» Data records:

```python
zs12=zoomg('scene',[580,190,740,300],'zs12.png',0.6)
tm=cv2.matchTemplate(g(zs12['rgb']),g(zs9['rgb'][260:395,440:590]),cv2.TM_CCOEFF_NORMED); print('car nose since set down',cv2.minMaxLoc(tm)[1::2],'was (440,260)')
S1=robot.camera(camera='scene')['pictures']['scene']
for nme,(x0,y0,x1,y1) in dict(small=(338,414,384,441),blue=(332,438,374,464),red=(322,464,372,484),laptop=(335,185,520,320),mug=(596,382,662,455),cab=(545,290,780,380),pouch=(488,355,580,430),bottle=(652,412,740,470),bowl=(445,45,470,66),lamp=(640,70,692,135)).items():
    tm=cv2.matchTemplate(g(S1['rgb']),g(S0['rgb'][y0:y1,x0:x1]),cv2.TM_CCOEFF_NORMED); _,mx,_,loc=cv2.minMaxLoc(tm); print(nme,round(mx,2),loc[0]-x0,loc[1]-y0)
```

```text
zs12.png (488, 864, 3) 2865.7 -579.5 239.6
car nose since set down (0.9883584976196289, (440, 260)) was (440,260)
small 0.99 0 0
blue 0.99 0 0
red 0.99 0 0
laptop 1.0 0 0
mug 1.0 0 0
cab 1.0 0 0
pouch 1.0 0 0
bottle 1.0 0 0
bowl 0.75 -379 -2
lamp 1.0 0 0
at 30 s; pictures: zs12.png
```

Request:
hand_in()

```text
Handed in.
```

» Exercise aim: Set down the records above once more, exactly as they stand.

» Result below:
```python
zs12=zoomg('scene',[580,190,740,300],'zs12.png',0.6)
tm=cv2.matchTemplate(g(zs12['rgb']),g(zs9['rgb'][260:395,440:590]),cv2.TM_CCOEFF_NORMED); print('car nose since set down',cv2.minMaxLoc(tm)[1::2],'was (440,260)')
S1=robot.camera(camera='scene')['pictures']['scene']
for nme,(x0,y0,x1,y1) in dict(small=(338,414,384,441),blue=(332,438,374,464),red=(322,464,372,484),laptop=(335,185,520,320),mug=(596,382,662,455),cab=(545,290,780,380),pouch=(488,355,580,430),bottle=(652,412,740,470),bowl=(445,45,470,66),lamp=(640,70,692,135)).items():
    tm=cv2.matchTemplate(g(S1['rgb']),g(S0['rgb'][y0:y1,x0:x1]),cv2.TM_CCOEFF_NORMED); _,mx,_,loc=cv2.minMaxLoc(tm); print(nme,round(mx,2),loc[0]-x0,loc[1]-y0)
```

```text
zs12.png (488, 864, 3) 2865.7 -579.5 239.6
car nose since set down (0.9883584976196289, (440, 260)) was (440,260)
small 0.99 0 0
blue 0.99 0 0
red 0.99 0 0
laptop 1.0 0 0
mug 1.0 0 0
cab 1.0 0 0
pouch 1.0 0 0
bottle 1.0 0 0
bowl 0.75 -379 -2
lamp 1.0 0 0
at 30 s; pictures: zs12.png
```

Request:
hand_in()

```text
Handed in.
```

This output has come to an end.